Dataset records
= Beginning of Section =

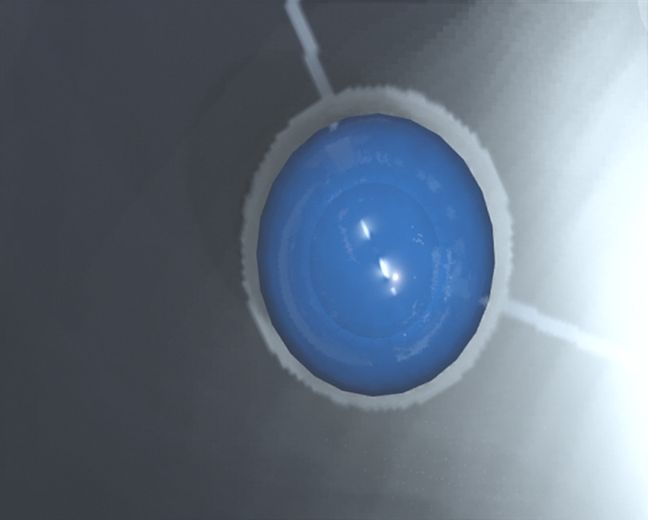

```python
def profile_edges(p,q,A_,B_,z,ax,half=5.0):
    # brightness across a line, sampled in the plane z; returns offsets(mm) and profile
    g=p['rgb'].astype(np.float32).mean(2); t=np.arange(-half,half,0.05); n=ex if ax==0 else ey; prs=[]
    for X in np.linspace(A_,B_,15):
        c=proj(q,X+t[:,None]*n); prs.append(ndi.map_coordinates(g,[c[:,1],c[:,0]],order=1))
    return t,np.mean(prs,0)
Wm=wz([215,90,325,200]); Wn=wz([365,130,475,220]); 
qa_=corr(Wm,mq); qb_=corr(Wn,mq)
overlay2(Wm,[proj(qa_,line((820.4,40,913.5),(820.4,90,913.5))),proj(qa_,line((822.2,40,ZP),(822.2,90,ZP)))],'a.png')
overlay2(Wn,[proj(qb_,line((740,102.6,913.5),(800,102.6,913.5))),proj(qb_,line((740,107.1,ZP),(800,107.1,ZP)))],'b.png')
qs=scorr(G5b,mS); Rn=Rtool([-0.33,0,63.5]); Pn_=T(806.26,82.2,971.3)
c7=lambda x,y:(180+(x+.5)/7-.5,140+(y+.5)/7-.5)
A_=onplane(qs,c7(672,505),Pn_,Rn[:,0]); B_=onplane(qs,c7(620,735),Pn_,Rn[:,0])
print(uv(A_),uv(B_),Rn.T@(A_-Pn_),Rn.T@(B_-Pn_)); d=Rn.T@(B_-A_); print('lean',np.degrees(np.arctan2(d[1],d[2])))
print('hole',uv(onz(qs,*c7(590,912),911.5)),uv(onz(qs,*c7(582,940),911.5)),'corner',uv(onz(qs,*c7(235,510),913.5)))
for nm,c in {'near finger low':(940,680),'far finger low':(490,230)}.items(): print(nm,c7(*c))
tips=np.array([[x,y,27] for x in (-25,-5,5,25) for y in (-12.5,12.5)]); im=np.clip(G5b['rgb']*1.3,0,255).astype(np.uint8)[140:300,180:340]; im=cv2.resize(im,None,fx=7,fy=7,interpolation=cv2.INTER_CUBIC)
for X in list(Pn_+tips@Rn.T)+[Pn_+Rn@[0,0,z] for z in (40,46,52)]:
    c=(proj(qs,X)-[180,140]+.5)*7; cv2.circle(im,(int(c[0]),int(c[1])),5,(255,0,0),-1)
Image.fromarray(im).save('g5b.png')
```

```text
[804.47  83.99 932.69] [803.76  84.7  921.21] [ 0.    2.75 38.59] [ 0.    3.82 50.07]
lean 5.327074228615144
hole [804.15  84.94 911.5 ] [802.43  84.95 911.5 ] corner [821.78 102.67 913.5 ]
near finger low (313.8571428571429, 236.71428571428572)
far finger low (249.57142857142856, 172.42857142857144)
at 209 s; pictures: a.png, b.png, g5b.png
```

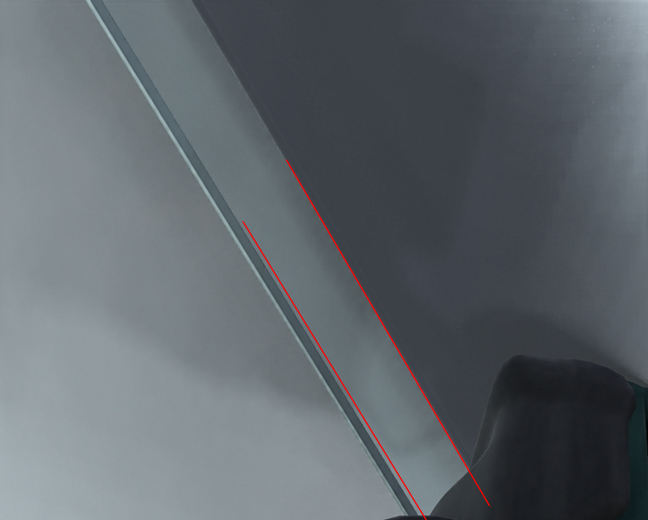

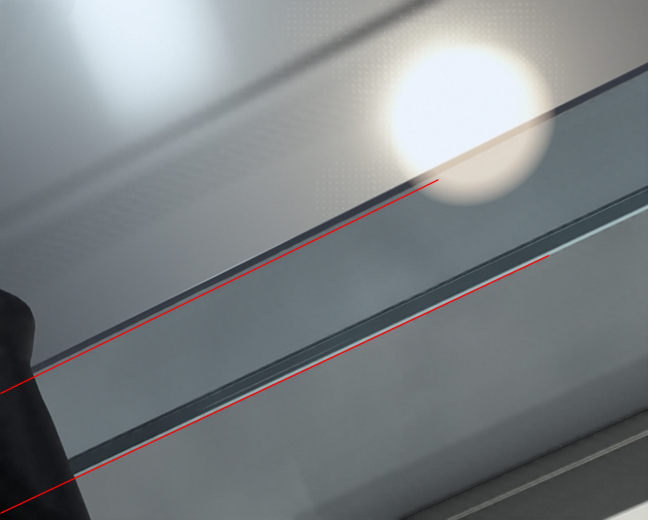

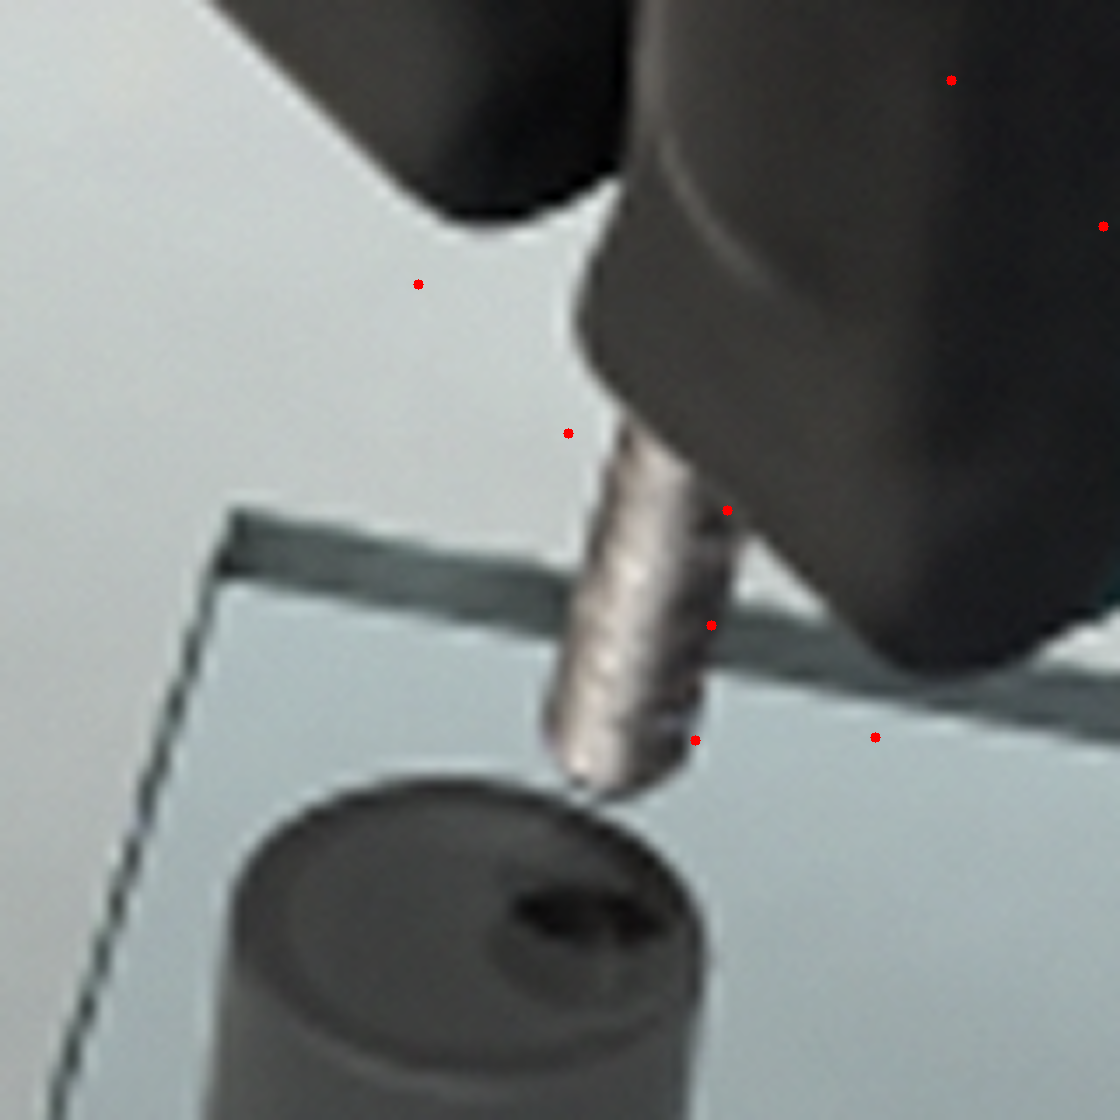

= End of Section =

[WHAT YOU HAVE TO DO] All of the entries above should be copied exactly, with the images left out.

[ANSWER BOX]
```python
def profile_edges(p,q,A_,B_,z,ax,half=5.0):
    # brightness across a line, sampled in the plane z; returns offsets(mm) and profile
    g=p['rgb'].astype(np.float32).mean(2); t=np.arange(-half,half,0.05); n=ex if ax==0 else ey; prs=[]
    for X in np.linspace(A_,B_,15):
        c=proj(q,X+t[:,None]*n); prs.append(ndi.map_coordinates(g,[c[:,1],c[:,0]],order=1))
    return t,np.mean(prs,0)
Wm=wz([215,90,325,200]); Wn=wz([365,130,475,220]); 
qa_=corr(Wm,mq); qb_=corr(Wn,mq)
overlay2(Wm,[proj(qa_,line((820.4,40,913.5),(820.4,90,913.5))),proj(qa_,line((822.2,40,ZP),(822.2,90,ZP)))],'a.png')
overlay2(Wn,[proj(qb_,line((740,102.6,913.5),(800,102.6,913.5))),proj(qb_,line((740,107.1,ZP),(800,107.1,ZP)))],'b.png')
qs=scorr(G5b,mS); Rn=Rtool([-0.33,0,63.5]); Pn_=T(806.26,82.2,971.3)
c7=lambda x,y:(180+(x+.5)/7-.5,140+(y+.5)/7-.5)
A_=onplane(qs,c7(672,505),Pn_,Rn[:,0]); B_=onplane(qs,c7(620,735),Pn_,Rn[:,0])
print(uv(A_),uv(B_),Rn.T@(A_-Pn_),Rn.T@(B_-Pn_)); d=Rn.T@(B_-A_); print('lean',np.degrees(np.arctan2(d[1],d[2])))
print('hole',uv(onz(qs,*c7(590,912),911.5)),uv(onz(qs,*c7(582,940),911.5)),'corner',uv(onz(qs,*c7(235,510),913.5)))
for nm,c in {'near finger low':(940,680),'far finger low':(490,230)}.items(): print(nm,c7(*c))
tips=np.array([[x,y,27] for x in (-25,-5,5,25) for y in (-12.5,12.5)]); im=np.clip(G5b['rgb']*1.3,0,255).astype(np.uint8)[140:300,180:340]; im=cv2.resize(im,None,fx=7,fy=7,interpolation=cv2.INTER_CUBIC)
for X in list(Pn_+tips@Rn.T)+[Pn_+Rn@[0,0,z] for z in (40,46,52)]:
    c=(proj(qs,X)-[180,140]+.5)*7; cv2.circle(im,(int(c[0]),int(c[1])),5,(255,0,0),-1)
Image.fromarray(im).save('g5b.png')
```

```text
[804.47  83.99 932.69] [803.76  84.7  921.21] [ 0.    2.75 38.59] [ 0.    3.82 50.07]
lean 5.327074228615144
hole [804.15  84.94 911.5 ] [802.43  84.95 911.5 ] corner [821.78 102.67 913.5 ]
near finger low (313.8571428571429, 236.71428571428572)
far finger low (249.57142857142856, 172.42857142857144)
at 209 s; pictures: a.png, b.png, g5b.png
```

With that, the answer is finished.